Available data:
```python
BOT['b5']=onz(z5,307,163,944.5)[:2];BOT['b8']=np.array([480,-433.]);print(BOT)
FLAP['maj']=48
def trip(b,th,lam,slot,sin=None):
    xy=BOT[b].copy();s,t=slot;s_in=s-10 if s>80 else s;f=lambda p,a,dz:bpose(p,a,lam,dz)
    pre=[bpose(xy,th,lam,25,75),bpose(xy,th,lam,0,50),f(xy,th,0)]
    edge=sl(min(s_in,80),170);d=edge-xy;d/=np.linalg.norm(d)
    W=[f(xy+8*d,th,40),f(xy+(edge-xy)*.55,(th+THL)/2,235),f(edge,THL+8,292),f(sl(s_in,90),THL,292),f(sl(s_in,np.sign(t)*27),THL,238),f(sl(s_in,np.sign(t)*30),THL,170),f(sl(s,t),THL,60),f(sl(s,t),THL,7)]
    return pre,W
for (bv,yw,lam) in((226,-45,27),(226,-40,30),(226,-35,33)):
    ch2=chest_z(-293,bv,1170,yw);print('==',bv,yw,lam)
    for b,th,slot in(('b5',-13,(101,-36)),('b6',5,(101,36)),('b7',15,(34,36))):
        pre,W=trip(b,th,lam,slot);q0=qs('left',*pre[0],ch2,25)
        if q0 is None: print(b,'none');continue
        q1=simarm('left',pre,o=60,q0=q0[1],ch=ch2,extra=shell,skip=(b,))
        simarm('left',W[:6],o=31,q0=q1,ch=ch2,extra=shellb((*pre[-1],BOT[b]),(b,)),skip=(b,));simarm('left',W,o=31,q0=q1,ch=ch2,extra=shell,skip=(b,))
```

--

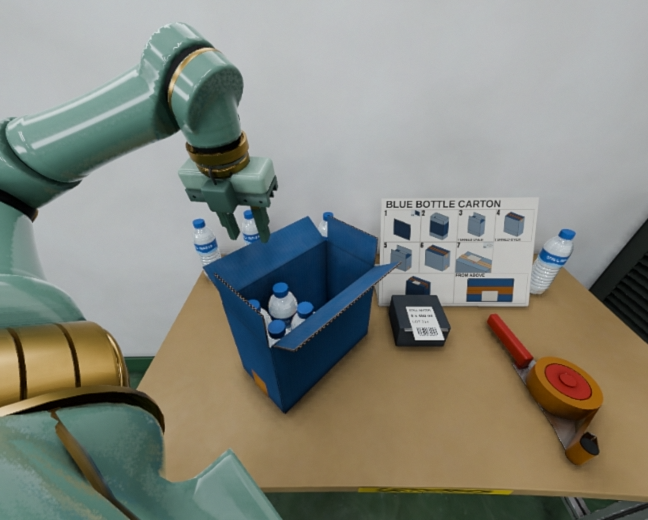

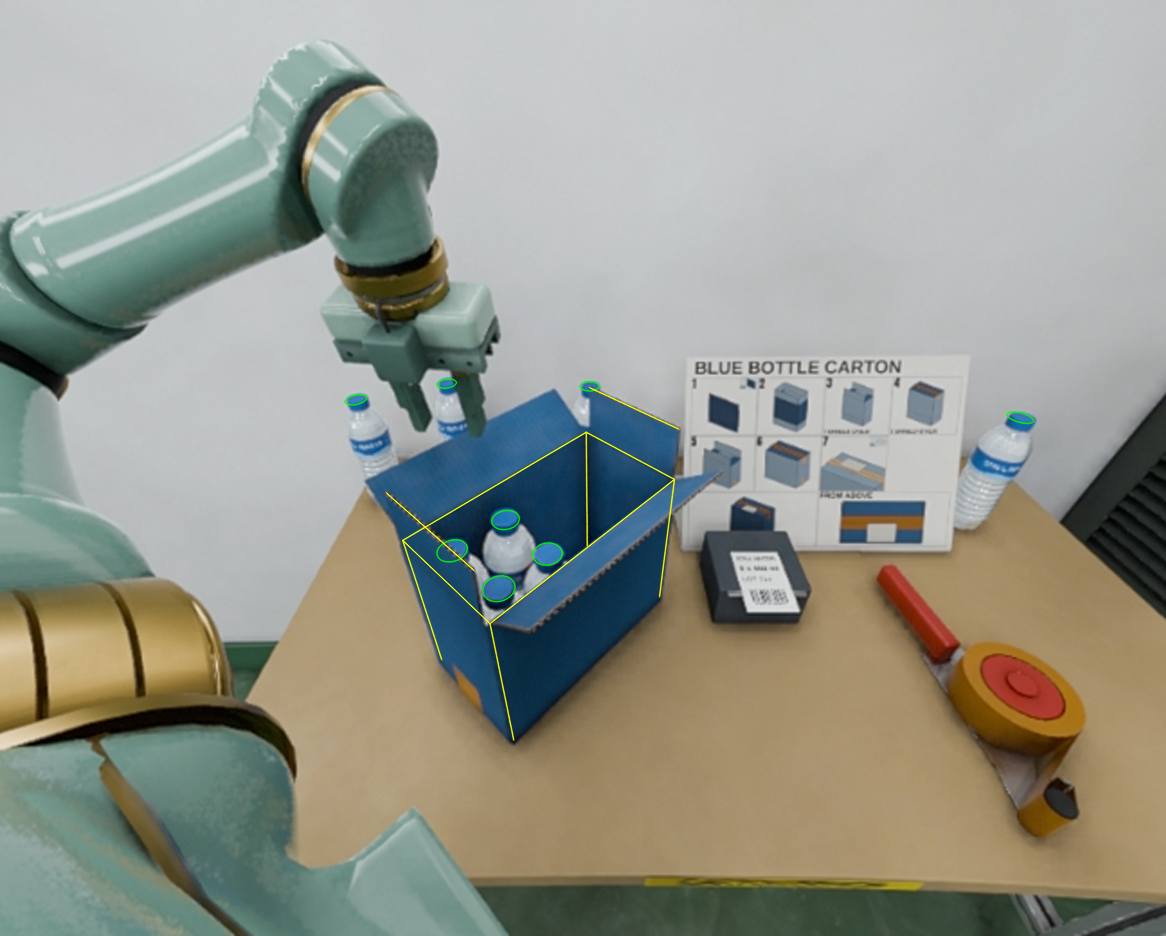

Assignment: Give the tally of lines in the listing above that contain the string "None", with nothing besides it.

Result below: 2